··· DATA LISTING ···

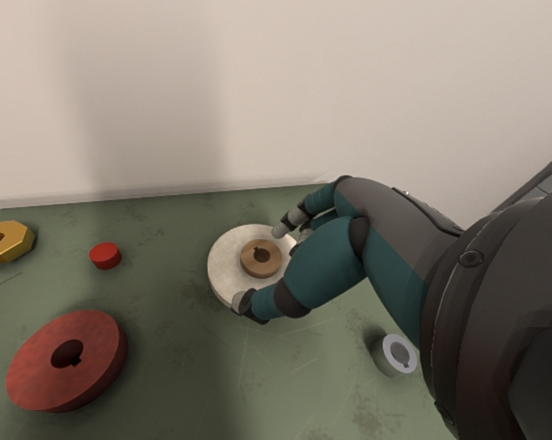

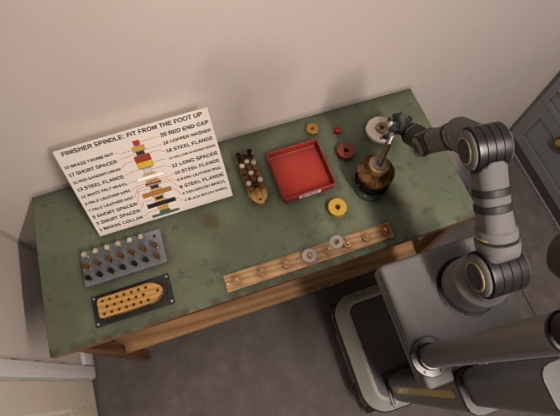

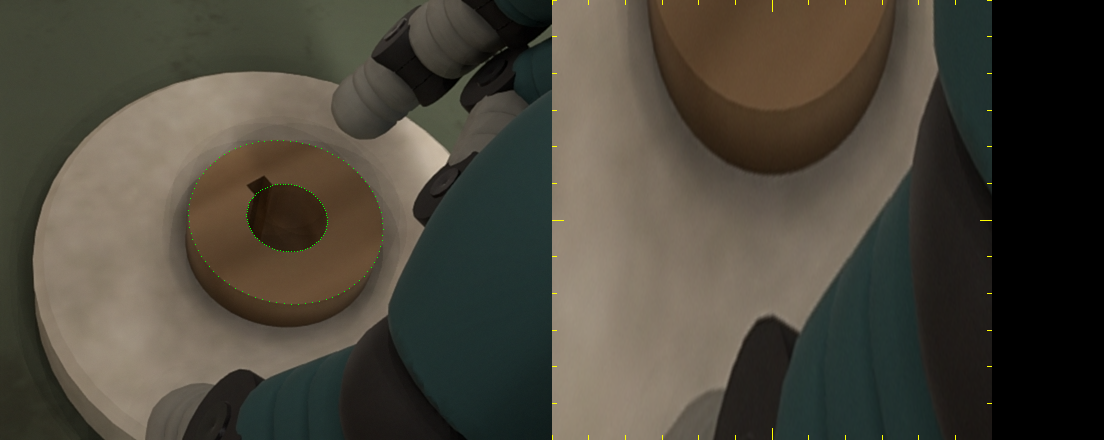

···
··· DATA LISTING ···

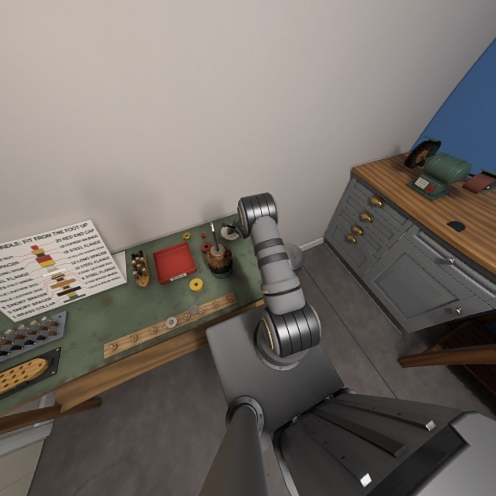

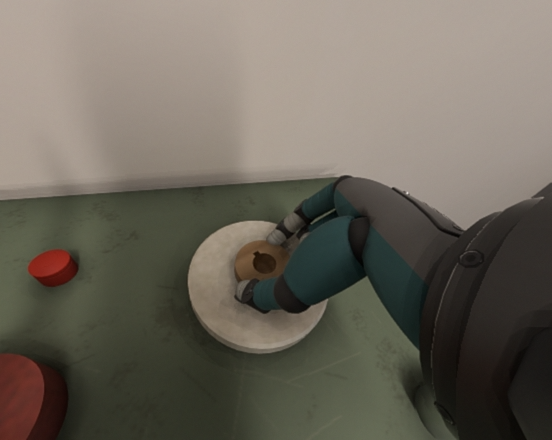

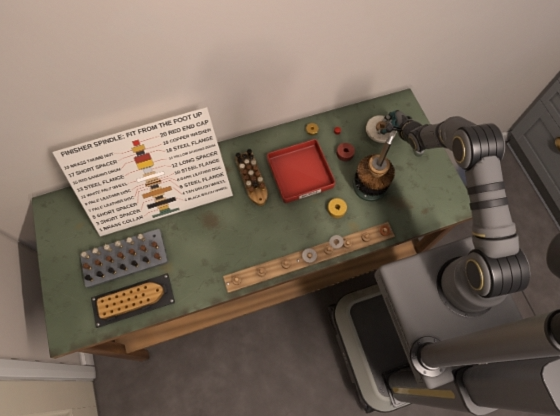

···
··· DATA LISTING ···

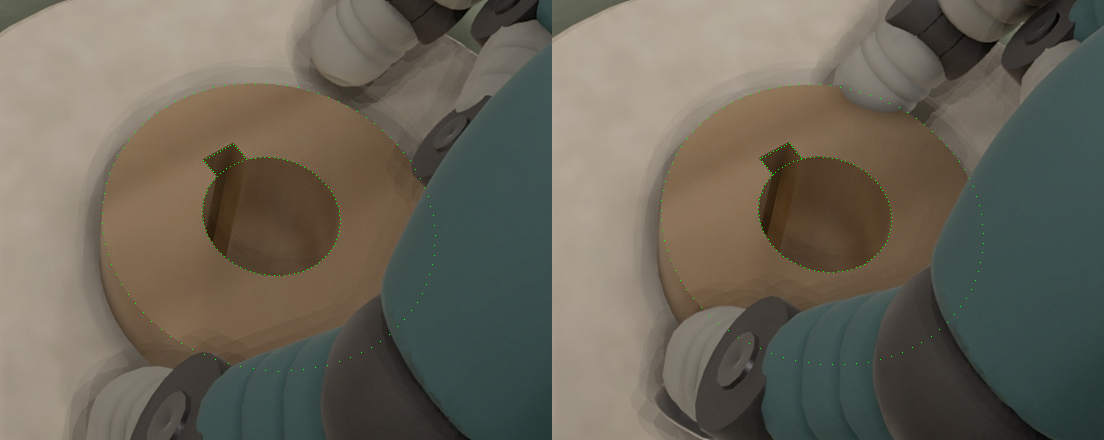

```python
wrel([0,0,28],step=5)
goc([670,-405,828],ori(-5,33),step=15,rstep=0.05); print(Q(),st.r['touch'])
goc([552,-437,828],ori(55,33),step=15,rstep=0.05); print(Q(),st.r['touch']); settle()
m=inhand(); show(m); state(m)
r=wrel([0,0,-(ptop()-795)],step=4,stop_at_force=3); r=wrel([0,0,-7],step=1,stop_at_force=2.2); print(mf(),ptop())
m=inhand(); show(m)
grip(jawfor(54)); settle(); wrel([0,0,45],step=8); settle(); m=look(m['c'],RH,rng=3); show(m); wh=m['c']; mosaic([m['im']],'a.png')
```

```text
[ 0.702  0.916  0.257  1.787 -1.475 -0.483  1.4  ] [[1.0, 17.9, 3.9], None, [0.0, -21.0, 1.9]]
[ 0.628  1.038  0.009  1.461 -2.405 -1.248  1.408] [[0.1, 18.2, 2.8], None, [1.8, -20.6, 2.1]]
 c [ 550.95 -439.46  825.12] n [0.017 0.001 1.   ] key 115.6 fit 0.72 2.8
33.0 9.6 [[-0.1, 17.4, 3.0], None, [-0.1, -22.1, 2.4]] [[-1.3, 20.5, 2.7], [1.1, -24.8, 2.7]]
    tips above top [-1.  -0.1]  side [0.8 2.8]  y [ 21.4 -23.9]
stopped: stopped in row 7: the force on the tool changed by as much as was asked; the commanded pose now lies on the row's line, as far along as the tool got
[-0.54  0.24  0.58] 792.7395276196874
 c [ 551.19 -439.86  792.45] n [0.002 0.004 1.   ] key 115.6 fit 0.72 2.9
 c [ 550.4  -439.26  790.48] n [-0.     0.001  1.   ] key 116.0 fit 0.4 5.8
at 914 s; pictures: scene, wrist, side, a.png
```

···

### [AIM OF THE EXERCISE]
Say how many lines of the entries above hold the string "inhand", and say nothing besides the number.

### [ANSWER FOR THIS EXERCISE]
2